About Thinking Solutions
The mission of Thinking Solutions is to provide tools to people to support their
learning of language and to people looking to utilise language on computer to improve
the human interaction.
By exploiting the potential of the pattern matching and linking paradigm, Thinking
Solutions provides new tools to the education, media, computer and medical markets.
Through partnerships with business, Thinking Solutions provides innovative solutions
to support the development of new products and services. In many respects, Thinking
Solutions is a kind of specialised research and development company focused on the
application of patomic theory.
In 1997, John Ball started the business called Thinking Solutions in Sydney, Australia
to develop patomic theory for the benefit of others. John is a cognitive scientist
whose objective is to create and educate others on the design of new pattern-matching
machines and while doing this, helping them to exploit the approach.
Thinking Solutions was incorporated on 28 November 2006.
Our website's mission
There is a lot of value in machines being able to understand written language. By
providing helpful software to students and teachers as a first step, we can continue
the development of software leading towards even more useful language tools. Our
goal is to facilitate the creation of machine intelligence over the next twenty
years.
This web site supports the journey to more intelligent machines by providing the
connection with the current tools we can provide and the connection to others working
in this field.
When you think about it, despite more than fifty years of dedicated research into
artificial intelligence, there are no intelligent, speaking robots on the planet.
We need fresh approaches and discussion. We want machine intelligence.
About John Ball
John Ball has always been interested in how a brain works.
He is dedicated to expanding our awareness in the underlying simplicity but apparent
complexity of the human brain. He devised a new model of the brain in 1983 and has
enhanced it in the ensuing years leading to its announcement in the early 2000s
on Australian radio.
The major challenge in developing a model of the brain lies in our perception of
the brain’s complexity and lightning fast performance.
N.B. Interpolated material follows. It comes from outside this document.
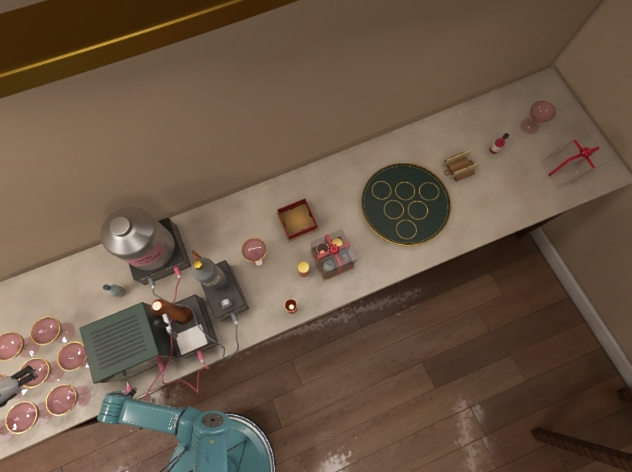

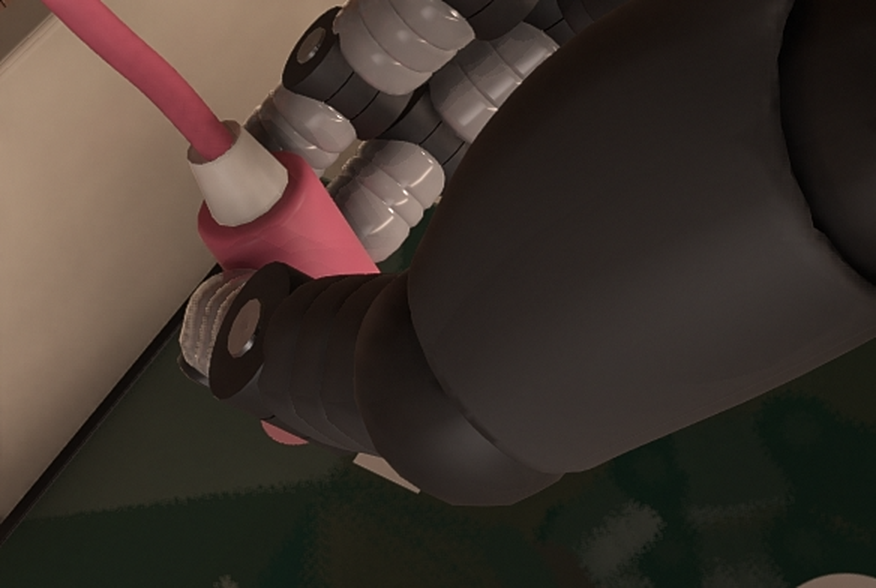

John’s model, while primarily
targeted at the creation of intelligent talking machines, also leads to greater
insights into human beings than was previously possible.
In 1986, John visited a number of Artificial Intelligence (AI) development sites
including MIT, Stanford and IBM's development lab at Yorktown to pursue this interest.
John maintained a high degree of secrecy about the idea in the early days to attempt
to protect its value although, in retrospect, there is little value in not helping
others to exploit it. John has continued with independent development.
John has worked for global computer and telecommunications companies since 1984
in a variety of technical and management roles.
In the 1980s, he worked as an Australian specialist for IBM, supporting mainframes
and complex systems environments in the region — on occasion assisting at Poughkeepsie,
IBM’s development laboratory in New York. He subsequently moved into major software
development and business reengineering projects, in one case successfully using
revolutionary business practices to complete work in a quarter of the time with
a quarter of the staff to deliver unprecedented outcomes. Most recently, John has
been consulting to a large Australian-based telecommunications company, managing
large outsourcing change programs.
John’s passion remains simple: learning how to create intelligent machines through
the greater understanding and emulation of biological brains.
He holds a degree in Science from the University of Sydney, specialising in computer
science, a Masters in Cognitive Science from the University of New South Wales and
an MBA from Macquarie University. All of these institutions are located in the 2000
Olympic Games city, “down under” in Sydney, Australia.